Tibetans - Religion and Expressive Culture



Religious Beliefs. Tibetans are devoutly religious. Tibetan Buddhism, the religion of the entire population except for a tiny Muslim minority, is a syncretic mix of Indian Buddhism, Tantrism, and the local pantheistic religion. The organization of the religion, its public practice, and the observance of religious holidays are coordinated primarily by monasteries associated with temples. The priests, called lamas, were estimated to constitute from one-sixth to one-fourth of the population prior to 1950. Although the goal of Tibetan Buddhism is individual enlightenment, the social organization of the religion rests on a laity that is expected to support the religious practices of the monastic population. Thus, Tibetans contributed sons, produce, savings, and labor to the monasteries to acquire religious merit.

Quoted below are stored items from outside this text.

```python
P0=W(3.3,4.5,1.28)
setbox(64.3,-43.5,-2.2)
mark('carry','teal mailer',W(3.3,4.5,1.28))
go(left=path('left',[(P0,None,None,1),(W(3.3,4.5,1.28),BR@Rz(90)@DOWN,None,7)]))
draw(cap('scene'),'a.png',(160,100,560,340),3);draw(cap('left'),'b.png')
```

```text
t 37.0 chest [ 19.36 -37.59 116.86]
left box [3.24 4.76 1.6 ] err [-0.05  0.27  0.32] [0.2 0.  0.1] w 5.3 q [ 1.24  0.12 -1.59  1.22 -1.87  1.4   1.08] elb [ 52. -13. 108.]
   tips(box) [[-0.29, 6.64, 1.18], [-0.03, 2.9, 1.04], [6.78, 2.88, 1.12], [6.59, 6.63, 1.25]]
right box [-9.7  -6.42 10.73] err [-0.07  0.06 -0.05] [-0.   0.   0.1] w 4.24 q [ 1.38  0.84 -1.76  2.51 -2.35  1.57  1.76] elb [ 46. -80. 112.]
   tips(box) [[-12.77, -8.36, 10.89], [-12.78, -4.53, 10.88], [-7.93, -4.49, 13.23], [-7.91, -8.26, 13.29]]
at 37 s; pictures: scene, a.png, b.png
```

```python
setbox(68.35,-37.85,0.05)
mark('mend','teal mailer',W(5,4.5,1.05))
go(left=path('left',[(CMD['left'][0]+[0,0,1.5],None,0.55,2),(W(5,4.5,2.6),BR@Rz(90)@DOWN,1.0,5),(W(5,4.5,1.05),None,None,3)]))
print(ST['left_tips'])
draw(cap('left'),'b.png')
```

Religious Practitioners. Monasteries of various sects of Tibetan Buddhism were the centers of educational training in all the basic arts, crafts, and professions, including medicine. Monk initiates were divided into groups according to social status and ability and given training for a variety of tasks. The degree of religious teacher, dge bshe, required more than ten years of diligent study, memorization of texts, practice in debate, and examinations. Monks conducted most public religious ceremonies (including operatic performances), which constituted the bulk of Tibetan ceremonial life and followed the traditional Buddhist calendrical cycle. Oracles, mediums, and exorcists were also commonly monks but could be local peasants in rural areas. In western Tibet and pastoral areas of Qinghai, an earlier form of Buddhism mixed with the pre-Buddhist native religion (Bon) is practiced.


Arts. Tibetan traditional arts focused on religious worship and included scroll paintings of deities, sculpture, carved altars, religious texts, altar implements, statues of precious metal inlaid with gems, appliquéd temple hangings, operatic costumes for religious performances, religious music, and religious singing. Most of these crafts were carried out by monks in monasteries. In addition to collections of older Buddhist scriptures, Tibetan writing and literature includes works on history, philosophy, medicine, mathematics, and astronomy as well as works of fiction and poetry. Local peasants produced utilitarian household objects for their own use or purchased them at a local market. Women wore multibanded front aprons, regionally specific headdresses, and jewelry.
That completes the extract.